People Talk

So, the writer in my attic, K Orion Fray, has a writing-inspiration e-mail that she sends out, which includes a writing prompt.

This writing prompt was: Take a piece of gossip you’ve heard lately, or think of something that could likely be gossip. (The boss is sleeping with his intern, a coworker is stealing from the till, John and Nancy are seeing each other behind John’s wife’s back, Carol is having a baby—but with who?) Flesh out the details that you “know” about the scenario. Then take ten to fifteen minutes and write a story told from the point of view of the gossip’s center. (For example, if you are writing the last prompt, write from Carol’s point of view.) Decide if the rumor is true or not—or if they started the rumor, and why!–and run with it.

This is what we got

People talked.

It was part of the nature of people, Brida supposed. They got together, over the coffee pot, over the water cooler, over a pile of papers, and they talked.

And, while their talk might start out being about what happened at the Super Bowl or do you think it’s going to flood this weekend, eventually, they ended up talking about other people. Like I hear Kevin’s wife’s pregnant again. Do you think it’ll be a boy or a girl? and Judy’s still sick? Really?

And, eventually, why do you suppose Brida moved into town? Do you think she and her husband…?

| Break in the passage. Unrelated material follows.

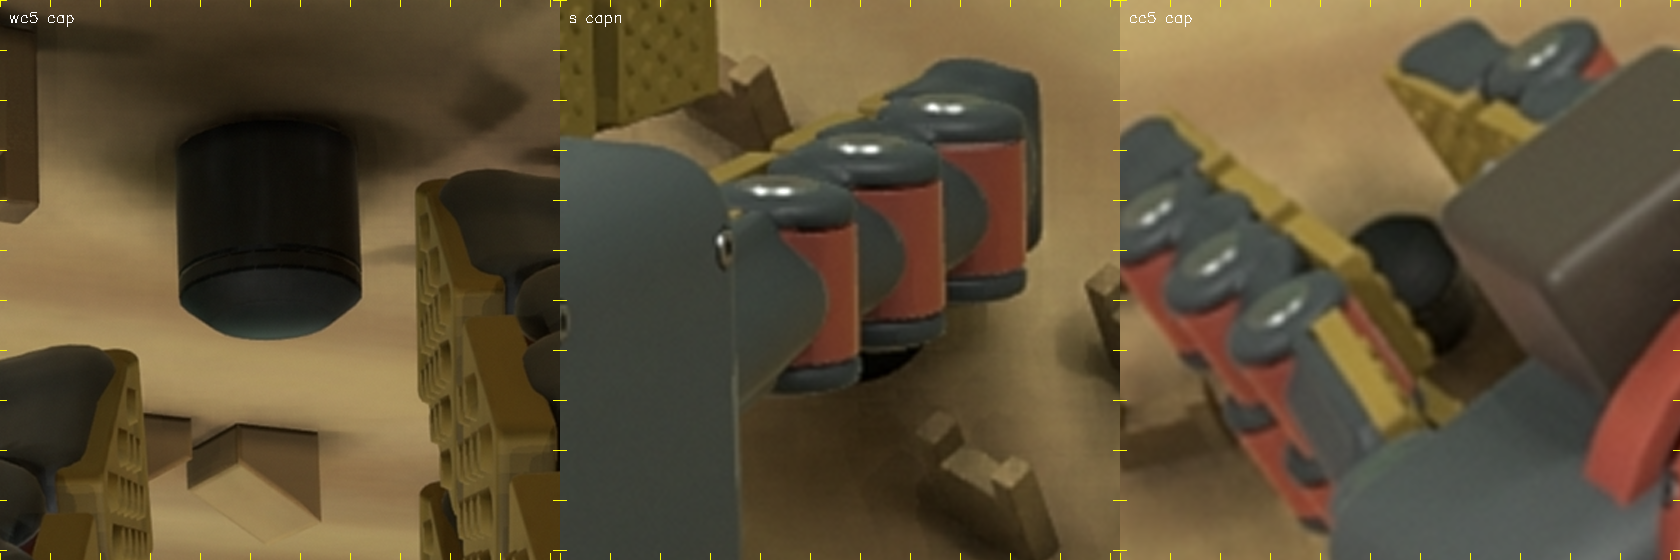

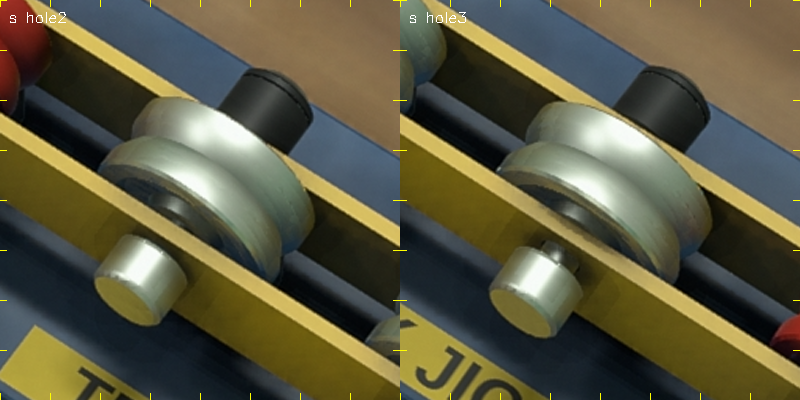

She and her husband had, of course. Or, rather, John had, and Brida had, as a result. She’d come home after fifteen months away, noticed the signs within a week, and been gone within a month.

The paperwork had taken longer, of course. John had tried arguing, but Brida was rather done with all that arguing. Fifteen months in desert and swamp will do that to you. She’d done everything through her lawyers and, several months later, the whispers had started.

Brida tried ignoring them. It’s not of their business, she told her therapist. Why won’t they just stop talking?

They care, her standard-issue therapist had tried. Brida had just laughed.

They’re bored.

Her therapist had tried again. They’re human.

And what am I?

Prickly.

They’d gone back and forth for a while, back and forth in something that sounded too much like arguing for Brida’s sake, back and forth week after week, while people at the water cooler murmured and she’s so thin and Still sick? Really?

People talked.

It was part of the nature of people, Brida was coming to understand. They talked about things that worried them, things that excited them; they talked to connect.

“I hear Kevin’s wife’s pregnant again,” she tried. “Do you think it’ll be a boy or a girl?”